多作多捨とは?
「多作多捨」とは、俳句の世界でよく耳にする言葉で、「たさくたしゃ」と読みます。たくさんの作品を作り、その中から良いものを選び出し、そうでないものは捨てるという意味です。まるで宝石を磨くように、何度も試行錯誤を繰り返しながら、より良い作品へと近づいていくための大切な考え方です。
なぜ多作多捨が大切なの?
- 量産することで、より多くの経験値を得られる:様々な題材や季語に挑戦することで、表現の幅が広がり、自分の言葉で世界を切り取る力が養われます。

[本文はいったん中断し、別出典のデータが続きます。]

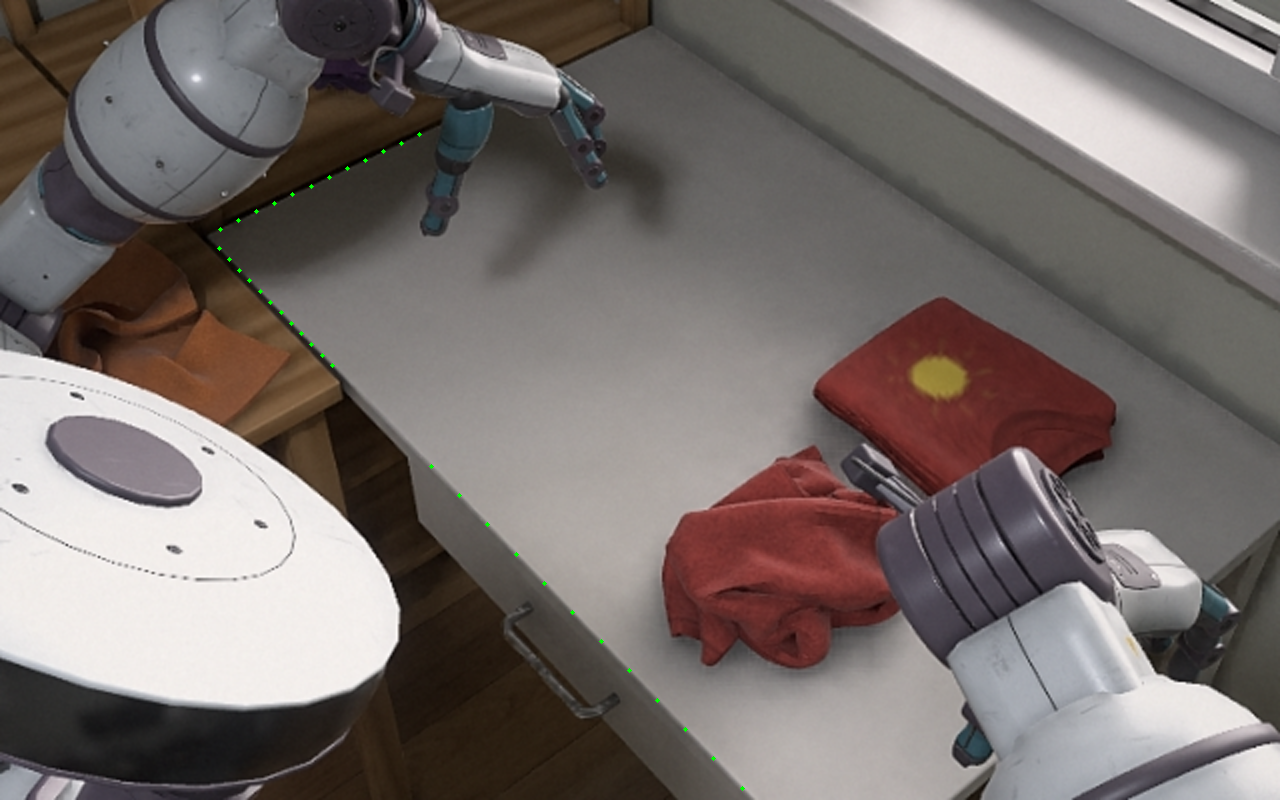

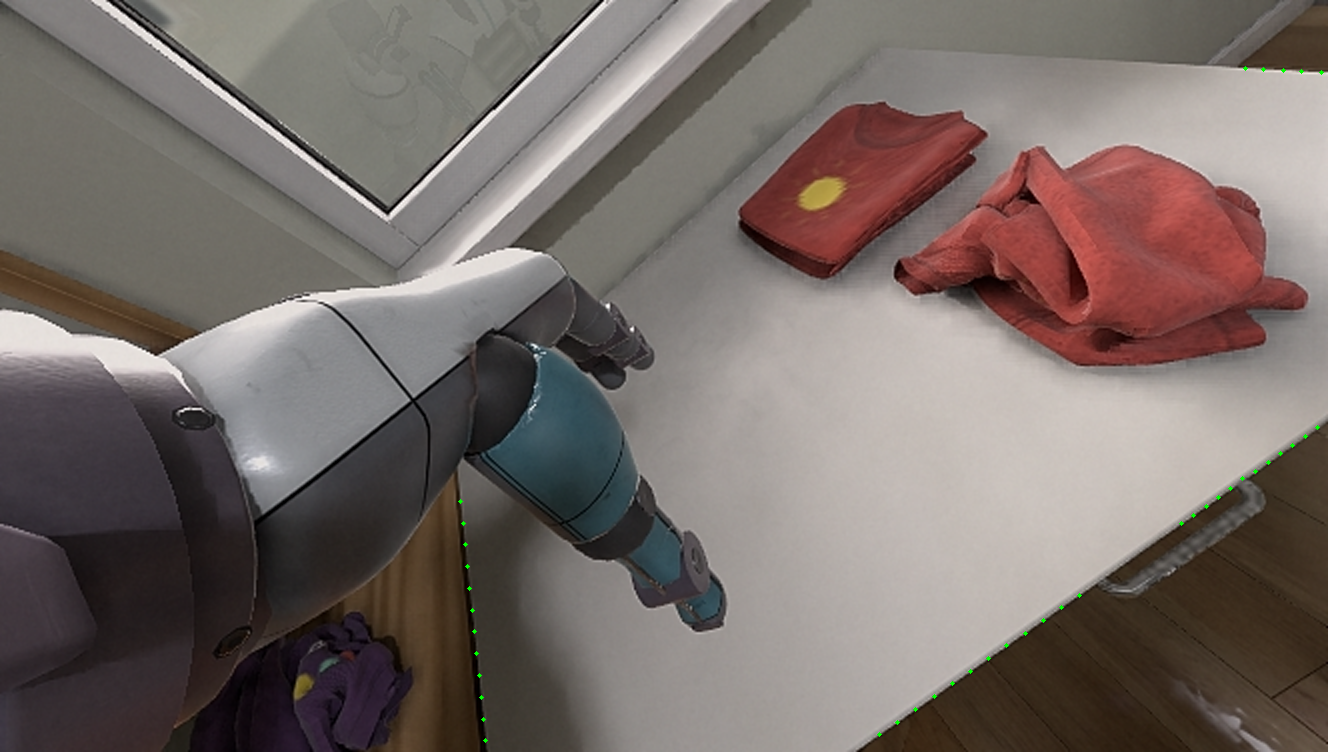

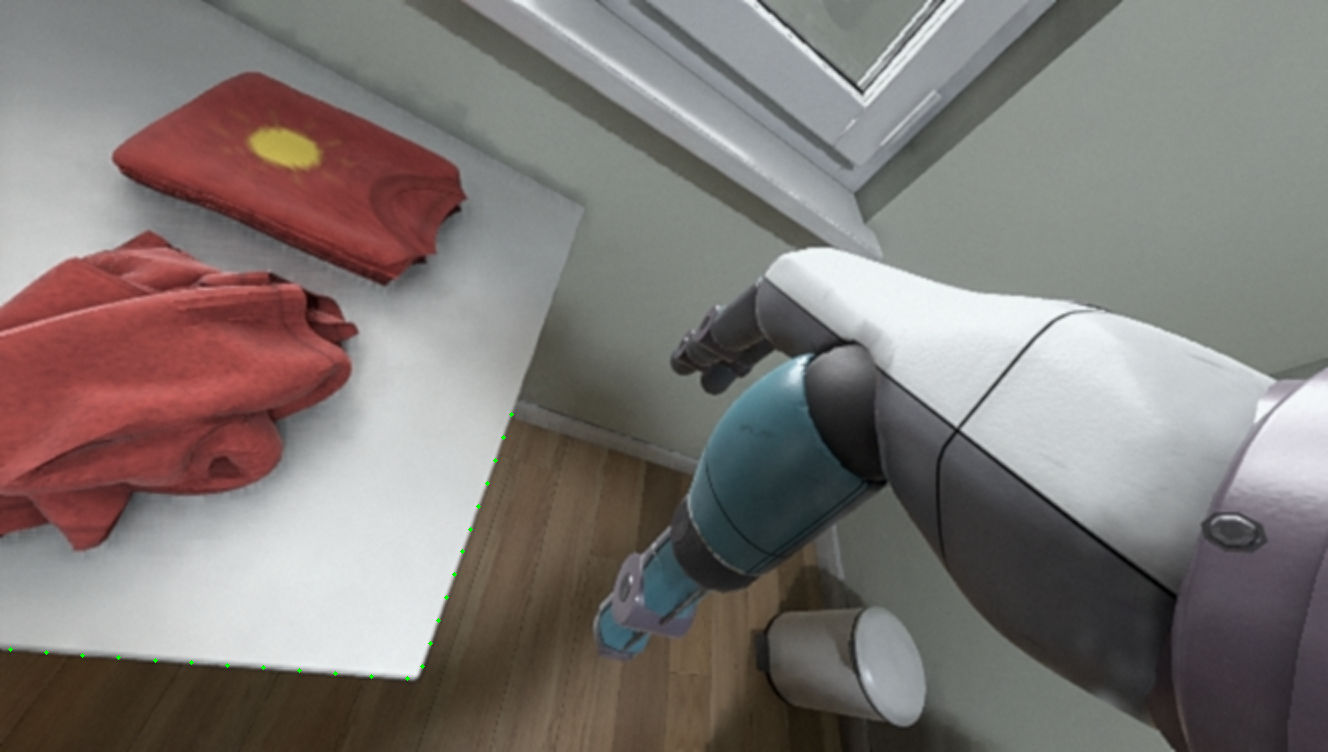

- 良い作品を見つけるためのフィルターになる:たくさんの作品を作る中で、何が良く、何が悪いのかという感覚が研ぎ澄まされます。
- 表現の幅を広げる:様々な角度から題材を見つめることで、新しい発見やアイデアが生まれやすくなります。
多作多捨と濫作の違い
「多作」と「濫作(らんさく)」は、似ているようで大きく異なります。
- 多作:質の高い作品を生み出すために、量をこなすこと。
- 濫作:量だけを追い求め、中身のない作品を大量に作ること。
多作多捨の目的は、決して「数をこなすこと」ではありません。質の高い作品を生み出すために、量をこなすことが大切なのです。
多作多捨と実践するためのヒント
- 毎日一句:毎日少しずつでも良いので、俳句を作る習慣をつけましょう。
- テーマを決める:季節の季語、身の回りの出来事など、テーマを決めて作句すると、集中しやすくなります。
- 句会に参加する:他の人の作品に触れることで、自分の作品を見つめ直すきっかけになります。
- 多読多憶:たくさんの俳句を読むことで、言葉の選び方や表現の仕方などを学びましょう。
波多野爽波の言葉
俳人・波多野爽波は、多作多捨を特に重要視した一人です。爽波は、「多作多捨」と「多読多憶」はセットでなければいけないと説いています。つまり、たくさんの作品を作り、同時にたくさんの俳句を読んで、自分の作品を見つめ直すことが大切なのです。
多作多捨に対する誤解を解く
「どうせ捨てるのなら、たくさん作っても意味がない」という意見もありますが、これは多作多捨に対する誤解です。多作多捨は、単に数をこなすだけでなく、作る過程で様々な気づきを得て、成長していくためのものです。
まとめ
多作多捨は、俳句の上達を目指す人にとって、なくてはならない考え方です。たくさんの作品を作り、試行錯誤を繰り返すことで、自分だけの言葉で世界を切り取る力が養われます。ぜひ、あなたも多作多捨を実践し、俳句の世界を楽しんでください。